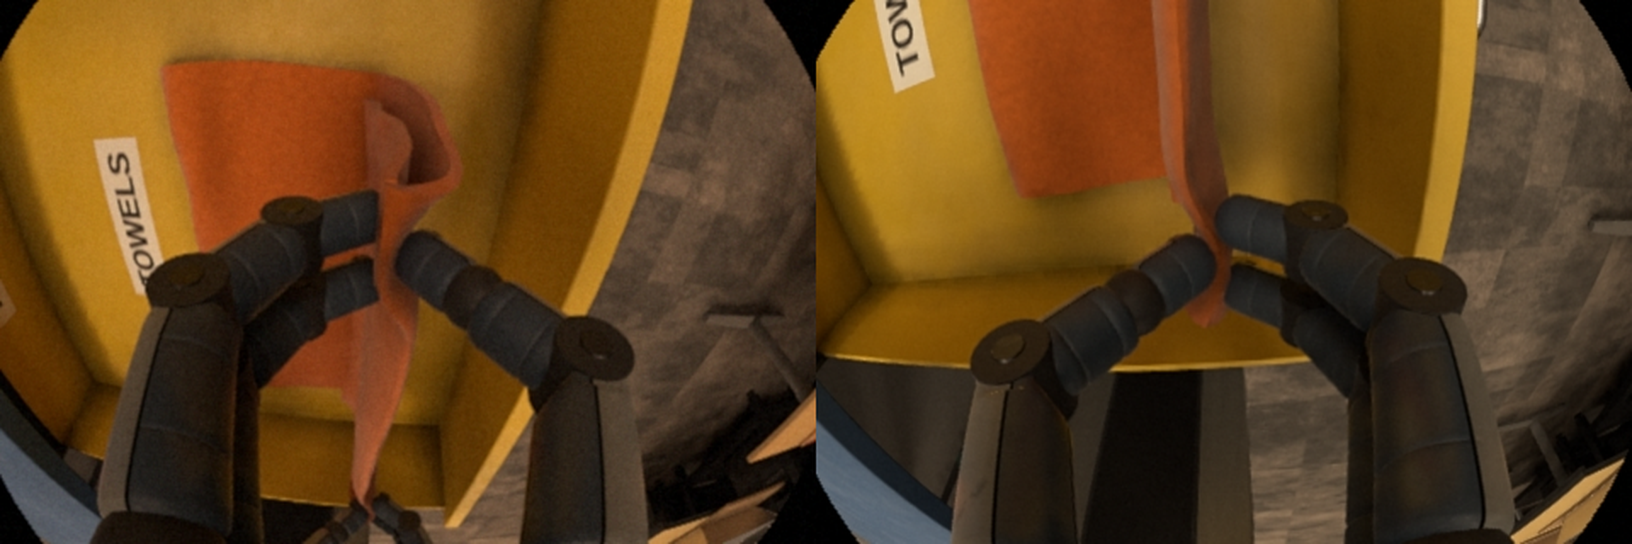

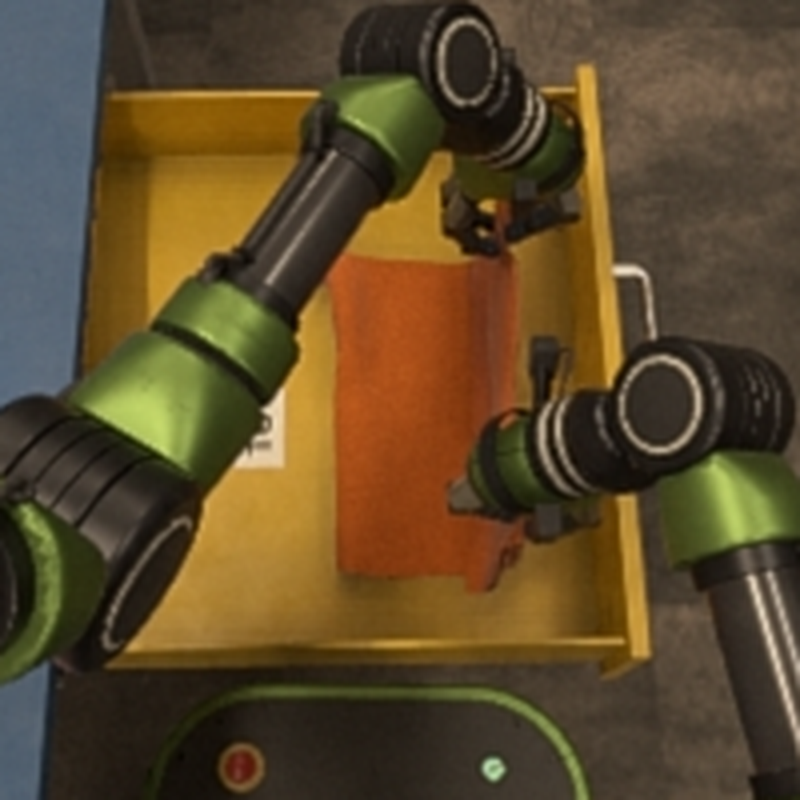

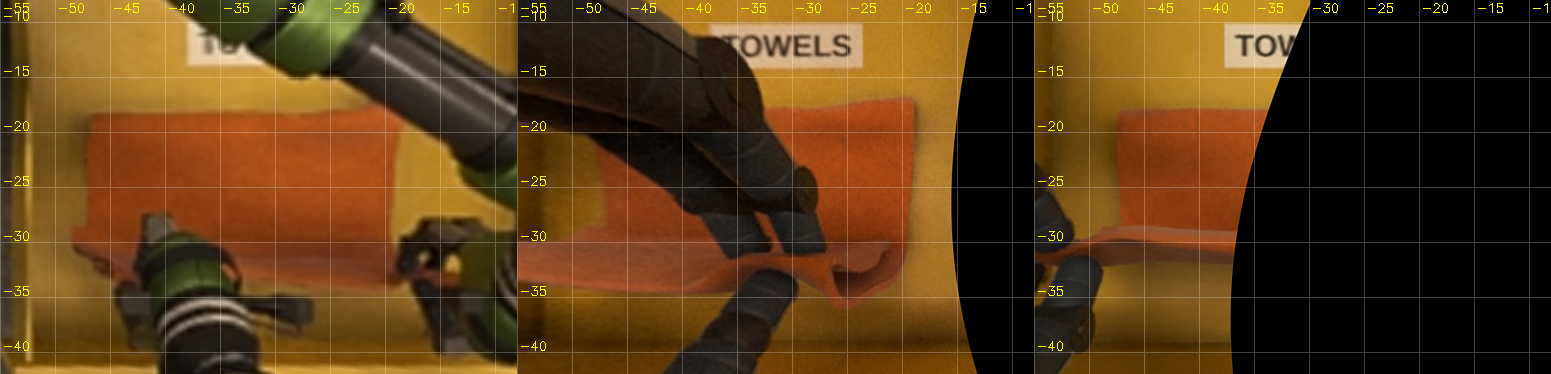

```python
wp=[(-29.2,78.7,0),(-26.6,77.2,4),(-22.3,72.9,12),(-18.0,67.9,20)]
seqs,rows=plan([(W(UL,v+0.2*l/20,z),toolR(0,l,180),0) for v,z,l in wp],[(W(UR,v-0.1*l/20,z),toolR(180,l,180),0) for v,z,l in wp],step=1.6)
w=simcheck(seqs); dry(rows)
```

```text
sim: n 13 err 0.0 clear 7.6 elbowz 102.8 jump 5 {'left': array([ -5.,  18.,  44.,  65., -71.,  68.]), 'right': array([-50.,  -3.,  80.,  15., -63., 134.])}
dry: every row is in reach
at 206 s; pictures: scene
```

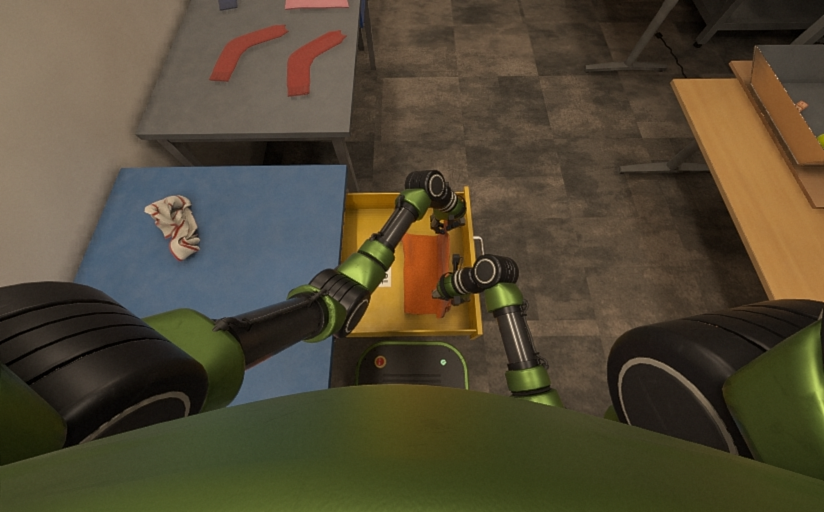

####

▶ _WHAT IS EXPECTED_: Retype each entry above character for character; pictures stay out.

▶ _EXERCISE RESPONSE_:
```python
wp=[(-29.2,78.7,0),(-26.6,77.2,4),(-22.3,72.9,12),(-18.0,67.9,20)]
seqs,rows=plan([(W(UL,v+0.2*l/20,z),toolR(0,l,180),0) for v,z,l in wp],[(W(UR,v-0.1*l/20,z),toolR(180,l,180),0) for v,z,l in wp],step=1.6)
w=simcheck(seqs); dry(rows)
```

```text
sim: n 13 err 0.0 clear 7.6 elbowz 102.8 jump 5 {'left': array([ -5.,  18.,  44.,  65., -71.,  68.]), 'right': array([-50.,  -3.,  80.,  15., -63., 134.])}
dry: every row is in reach
at 206 s; pictures: scene
```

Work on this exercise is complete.